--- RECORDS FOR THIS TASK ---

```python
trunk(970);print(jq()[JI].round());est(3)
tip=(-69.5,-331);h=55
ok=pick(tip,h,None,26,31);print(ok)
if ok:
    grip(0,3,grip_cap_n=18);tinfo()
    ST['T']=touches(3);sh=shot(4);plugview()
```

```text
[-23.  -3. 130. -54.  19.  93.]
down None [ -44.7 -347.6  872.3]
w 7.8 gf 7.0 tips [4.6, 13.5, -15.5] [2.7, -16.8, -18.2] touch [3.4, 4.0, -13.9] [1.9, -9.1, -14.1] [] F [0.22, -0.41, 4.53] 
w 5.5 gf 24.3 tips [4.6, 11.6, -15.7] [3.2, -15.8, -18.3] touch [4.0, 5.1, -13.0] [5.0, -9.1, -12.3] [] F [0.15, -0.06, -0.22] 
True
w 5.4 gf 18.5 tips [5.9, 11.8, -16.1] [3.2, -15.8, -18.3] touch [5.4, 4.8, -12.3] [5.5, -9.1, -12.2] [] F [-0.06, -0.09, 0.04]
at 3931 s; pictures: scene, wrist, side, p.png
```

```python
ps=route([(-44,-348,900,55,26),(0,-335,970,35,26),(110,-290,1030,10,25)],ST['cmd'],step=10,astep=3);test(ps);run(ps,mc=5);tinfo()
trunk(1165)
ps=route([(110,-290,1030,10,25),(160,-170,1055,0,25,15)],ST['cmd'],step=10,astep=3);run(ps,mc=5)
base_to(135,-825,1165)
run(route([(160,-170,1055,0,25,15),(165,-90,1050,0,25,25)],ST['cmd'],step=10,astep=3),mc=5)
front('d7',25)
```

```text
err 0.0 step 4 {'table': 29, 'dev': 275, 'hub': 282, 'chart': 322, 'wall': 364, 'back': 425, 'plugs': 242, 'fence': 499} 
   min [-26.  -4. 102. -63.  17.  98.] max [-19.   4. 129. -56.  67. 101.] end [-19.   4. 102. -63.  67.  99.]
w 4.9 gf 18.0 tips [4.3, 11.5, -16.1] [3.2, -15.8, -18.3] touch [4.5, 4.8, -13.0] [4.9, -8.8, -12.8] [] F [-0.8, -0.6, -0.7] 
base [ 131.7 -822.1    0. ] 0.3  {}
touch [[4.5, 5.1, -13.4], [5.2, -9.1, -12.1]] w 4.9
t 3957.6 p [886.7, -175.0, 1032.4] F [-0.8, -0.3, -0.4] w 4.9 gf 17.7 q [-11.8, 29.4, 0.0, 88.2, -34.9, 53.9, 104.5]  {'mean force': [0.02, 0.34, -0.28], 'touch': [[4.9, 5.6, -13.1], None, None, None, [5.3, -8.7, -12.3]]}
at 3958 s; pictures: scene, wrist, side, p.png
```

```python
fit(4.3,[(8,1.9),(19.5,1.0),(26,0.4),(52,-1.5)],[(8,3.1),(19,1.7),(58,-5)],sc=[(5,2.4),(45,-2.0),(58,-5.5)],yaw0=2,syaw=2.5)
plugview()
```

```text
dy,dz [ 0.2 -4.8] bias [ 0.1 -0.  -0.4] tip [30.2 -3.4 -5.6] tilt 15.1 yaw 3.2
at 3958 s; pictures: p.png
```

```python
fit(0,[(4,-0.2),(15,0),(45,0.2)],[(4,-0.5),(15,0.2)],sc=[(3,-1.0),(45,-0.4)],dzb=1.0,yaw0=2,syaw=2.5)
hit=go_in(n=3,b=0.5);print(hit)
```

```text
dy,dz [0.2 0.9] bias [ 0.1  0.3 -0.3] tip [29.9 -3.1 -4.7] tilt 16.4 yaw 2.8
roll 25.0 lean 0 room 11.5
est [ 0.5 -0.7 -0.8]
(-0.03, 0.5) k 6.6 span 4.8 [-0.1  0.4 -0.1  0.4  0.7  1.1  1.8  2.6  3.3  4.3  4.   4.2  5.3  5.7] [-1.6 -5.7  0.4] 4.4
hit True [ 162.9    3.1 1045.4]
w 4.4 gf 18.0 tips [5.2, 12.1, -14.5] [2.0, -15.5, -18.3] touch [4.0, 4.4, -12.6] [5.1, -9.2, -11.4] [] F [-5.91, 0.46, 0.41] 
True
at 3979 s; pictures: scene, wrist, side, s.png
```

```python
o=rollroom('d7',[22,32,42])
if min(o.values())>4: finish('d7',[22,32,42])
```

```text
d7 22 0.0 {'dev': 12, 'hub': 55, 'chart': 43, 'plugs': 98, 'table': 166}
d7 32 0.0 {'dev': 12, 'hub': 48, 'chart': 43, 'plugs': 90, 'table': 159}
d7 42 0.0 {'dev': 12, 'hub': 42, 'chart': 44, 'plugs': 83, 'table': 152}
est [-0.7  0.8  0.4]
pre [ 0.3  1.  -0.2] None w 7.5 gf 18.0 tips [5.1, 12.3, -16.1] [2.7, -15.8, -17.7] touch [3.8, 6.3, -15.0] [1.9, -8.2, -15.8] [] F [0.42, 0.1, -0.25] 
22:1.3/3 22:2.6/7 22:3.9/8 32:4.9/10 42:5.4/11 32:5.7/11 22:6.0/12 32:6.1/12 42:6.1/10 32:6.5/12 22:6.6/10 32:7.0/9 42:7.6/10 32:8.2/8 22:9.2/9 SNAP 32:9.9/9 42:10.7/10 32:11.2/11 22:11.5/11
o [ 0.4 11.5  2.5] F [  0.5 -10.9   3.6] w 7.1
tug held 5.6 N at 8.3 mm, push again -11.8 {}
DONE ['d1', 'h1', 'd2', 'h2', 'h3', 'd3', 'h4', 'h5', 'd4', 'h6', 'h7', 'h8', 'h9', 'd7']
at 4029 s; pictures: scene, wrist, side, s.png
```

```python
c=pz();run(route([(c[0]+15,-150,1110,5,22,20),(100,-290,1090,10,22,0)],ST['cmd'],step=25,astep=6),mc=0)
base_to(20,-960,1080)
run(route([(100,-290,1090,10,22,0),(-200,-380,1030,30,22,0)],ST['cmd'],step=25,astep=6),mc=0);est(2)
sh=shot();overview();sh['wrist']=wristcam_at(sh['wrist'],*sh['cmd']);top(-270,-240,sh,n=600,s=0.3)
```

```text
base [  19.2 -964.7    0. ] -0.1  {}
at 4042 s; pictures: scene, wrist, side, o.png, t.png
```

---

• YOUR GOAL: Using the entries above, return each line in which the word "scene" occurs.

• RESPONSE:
at 3931 s; pictures: scene, wrist, side, p.png
at 3958 s; pictures: scene, wrist, side, p.png
at 3979 s; pictures: scene, wrist, side, s.png
at 4029 s; pictures: scene, wrist, side, s.png
at 4042 s; pictures: scene, wrist, side, o.png, t.png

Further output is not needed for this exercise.